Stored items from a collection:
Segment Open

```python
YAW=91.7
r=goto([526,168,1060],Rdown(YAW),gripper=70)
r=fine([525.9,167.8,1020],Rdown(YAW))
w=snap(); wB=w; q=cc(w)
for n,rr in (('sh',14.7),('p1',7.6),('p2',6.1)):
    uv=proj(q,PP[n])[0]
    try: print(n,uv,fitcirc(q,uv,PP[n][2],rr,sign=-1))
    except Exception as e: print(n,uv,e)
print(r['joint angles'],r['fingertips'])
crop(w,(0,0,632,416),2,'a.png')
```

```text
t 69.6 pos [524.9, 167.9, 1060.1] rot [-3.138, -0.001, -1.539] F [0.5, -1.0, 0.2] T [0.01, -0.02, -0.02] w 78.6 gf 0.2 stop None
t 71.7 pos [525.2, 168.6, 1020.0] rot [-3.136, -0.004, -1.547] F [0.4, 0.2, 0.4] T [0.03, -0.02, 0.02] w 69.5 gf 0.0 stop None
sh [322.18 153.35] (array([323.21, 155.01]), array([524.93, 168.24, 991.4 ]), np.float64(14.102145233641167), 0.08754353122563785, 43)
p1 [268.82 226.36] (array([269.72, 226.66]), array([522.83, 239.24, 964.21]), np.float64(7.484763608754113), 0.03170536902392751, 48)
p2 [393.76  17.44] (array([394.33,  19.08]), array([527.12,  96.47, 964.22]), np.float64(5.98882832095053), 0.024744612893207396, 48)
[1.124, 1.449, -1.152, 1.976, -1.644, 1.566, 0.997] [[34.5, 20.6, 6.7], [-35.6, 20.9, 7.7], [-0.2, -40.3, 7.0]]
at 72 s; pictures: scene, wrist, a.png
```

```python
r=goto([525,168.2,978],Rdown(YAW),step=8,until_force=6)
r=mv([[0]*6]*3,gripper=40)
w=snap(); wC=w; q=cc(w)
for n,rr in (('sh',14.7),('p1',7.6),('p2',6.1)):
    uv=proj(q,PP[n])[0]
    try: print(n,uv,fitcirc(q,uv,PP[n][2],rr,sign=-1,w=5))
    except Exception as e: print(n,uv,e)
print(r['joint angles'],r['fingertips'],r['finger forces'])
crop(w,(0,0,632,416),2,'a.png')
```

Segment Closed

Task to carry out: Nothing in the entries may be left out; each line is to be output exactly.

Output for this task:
```python
YAW=91.7
r=goto([526,168,1060],Rdown(YAW),gripper=70)
r=fine([525.9,167.8,1020],Rdown(YAW))
w=snap(); wB=w; q=cc(w)
for n,rr in (('sh',14.7),('p1',7.6),('p2',6.1)):
    uv=proj(q,PP[n])[0]
    try: print(n,uv,fitcirc(q,uv,PP[n][2],rr,sign=-1))
    except Exception as e: print(n,uv,e)
print(r['joint angles'],r['fingertips'])
crop(w,(0,0,632,416),2,'a.png')
```

```text
t 69.6 pos [524.9, 167.9, 1060.1] rot [-3.138, -0.001, -1.539] F [0.5, -1.0, 0.2] T [0.01, -0.02, -0.02] w 78.6 gf 0.2 stop None
t 71.7 pos [525.2, 168.6, 1020.0] rot [-3.136, -0.004, -1.547] F [0.4, 0.2, 0.4] T [0.03, -0.02, 0.02] w 69.5 gf 0.0 stop None
sh [322.18 153.35] (array([323.21, 155.01]), array([524.93, 168.24, 991.4 ]), np.float64(14.102145233641167), 0.08754353122563785, 43)
p1 [268.82 226.36] (array([269.72, 226.66]), array([522.83, 239.24, 964.21]), np.float64(7.484763608754113), 0.03170536902392751, 48)
p2 [393.76  17.44] (array([394.33,  19.08]), array([527.12,  96.47, 964.22]), np.float64(5.98882832095053), 0.024744612893207396, 48)
[1.124, 1.449, -1.152, 1.976, -1.644, 1.566, 0.997] [[34.5, 20.6, 6.7], [-35.6, 20.9, 7.7], [-0.2, -40.3, 7.0]]
at 72 s; pictures: scene, wrist, a.png
```

```python
r=goto([525,168.2,978],Rdown(YAW),step=8,until_force=6)
r=mv([[0]*6]*3,gripper=40)
w=snap(); wC=w; q=cc(w)
for n,rr in (('sh',14.7),('p1',7.6),('p2',6.1)):
    uv=proj(q,PP[n])[0]
    try: print(n,uv,fitcirc(q,uv,PP[n][2],rr,sign=-1,w=5))
    except Exception as e: print(n,uv,e)
print(r['joint angles'],r['fingertips'],r['finger forces'])
crop(w,(0,0,632,416),2,'a.png')
```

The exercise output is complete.